Winterrest was watching.
And soft footsteps were approaching him from the room on his right.
He spun with fists ready, and saw a woman coming toward him. He recognized her at once and almost ran to take her in his arms before he remembered.
“Judy,” he said dully.
She smiled. “You’ve been talking with him, I hear.”
A tremor raced the length of his spine, and he grit his teeth against it. He reached into his pocket and pulled out a cigarette. Then a match, which he struck several times before it ignited.
“Put it out!” she commanded sharply. “Put it out!”
He was so startled he shook the flame out immediately and shoved the match into his pocket. But he couldn’t move fast enough to prevent her from reaching up and grabbing a handful of his hair, yanking it until he yelped, until she pulled his head down close.
“Are you going to marry me?” she demanded, her breath ice on his lips.
“Judy—”
She took her free hand and ran it gently across his stomach. “Now is the time to decide, Douglas.” She leaned into him, and he could smell the must from her living room, could feel her moving beneath him on the rough, hard carpet. “You promise to marry me and I’ll protect you.” S
he kissed him, grinding her mouth against his until his teeth threatened to cut through his lips. A moment later she pulled away, chest rising, falling, perspiration on her brow. “And if you don’t, there’s nothing I can do to prevent him from making sure you don’t come back. You’ll be dead, Douglas. You’ll be dead, and buried.”
It was ludicrous, and terrifying, and he couldn’t help it—he started to laugh.
“Damnit, I want to protect you!” she cried. “I do, and you won’t let me!” Then, abruptly, her expression faded to dull resignation. The muscles around her eyes and mouth went slack, and for a moment there was nothing on her face at all.
“Liz Egan.”
He had stalled long enough. Whatever it was he was facing, whatever it was that called itself Judith Lockhart, was of less concern now than finding Liz and getting her out. He started for the stairs, was halfway to the landing when she screamed, “I love you, you goddamned son of a bitch!”
The vehemence and language stopped him like a slap, and turned him to look.
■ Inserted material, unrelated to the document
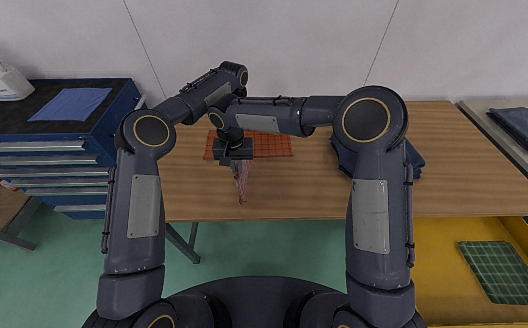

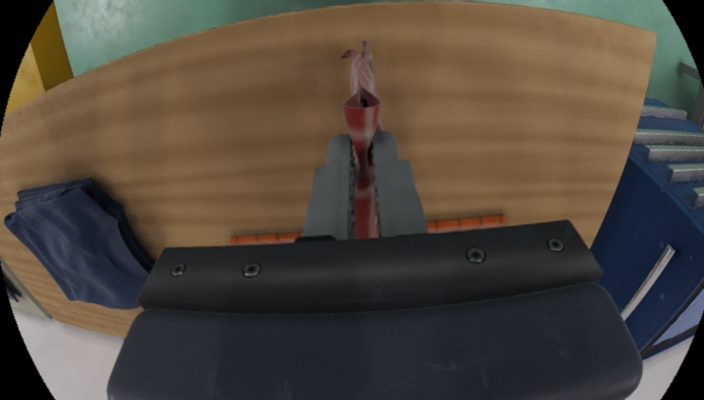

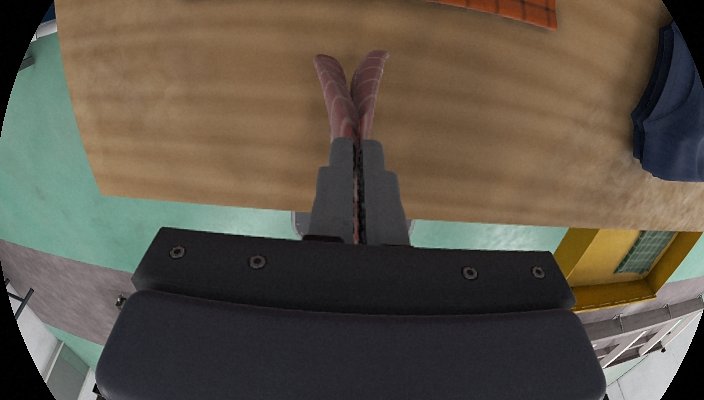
She was at the foot of the stairs, a large brass candlestick in her hand. She glared, and in a single whipping motion threw it at his head. He ducked as she raced after it, felt it graze his shoulder before crashing behind him. He snatched it up and spun just as she reached him, and there was nothing he could do but bring it down on her head. On her forehead. Splitting skin, cracking bone, reeling her backward until she fell.
The candlestick dropped from his hand.
The house trembled. A vague distant rumbling more sensed than felt turned him cold as he pulled himself up by the railing.
Judy sat up.
Oh god, he thought; dear god.
She rose easily to her feet, paying no attention to the gap in her skull that exposed the white bone, the grey brain behind.
“Oh Christ, Douglas,” she said sadly. “I wanted to show you I could protect you.”
Then she took a step up, and he could see she was not bleeding.
Dead, Parrish had told him. They were dead, and they were alive through Winterrest’s grace.
And he had made love to the woman, to the thing coming after him up the stairs.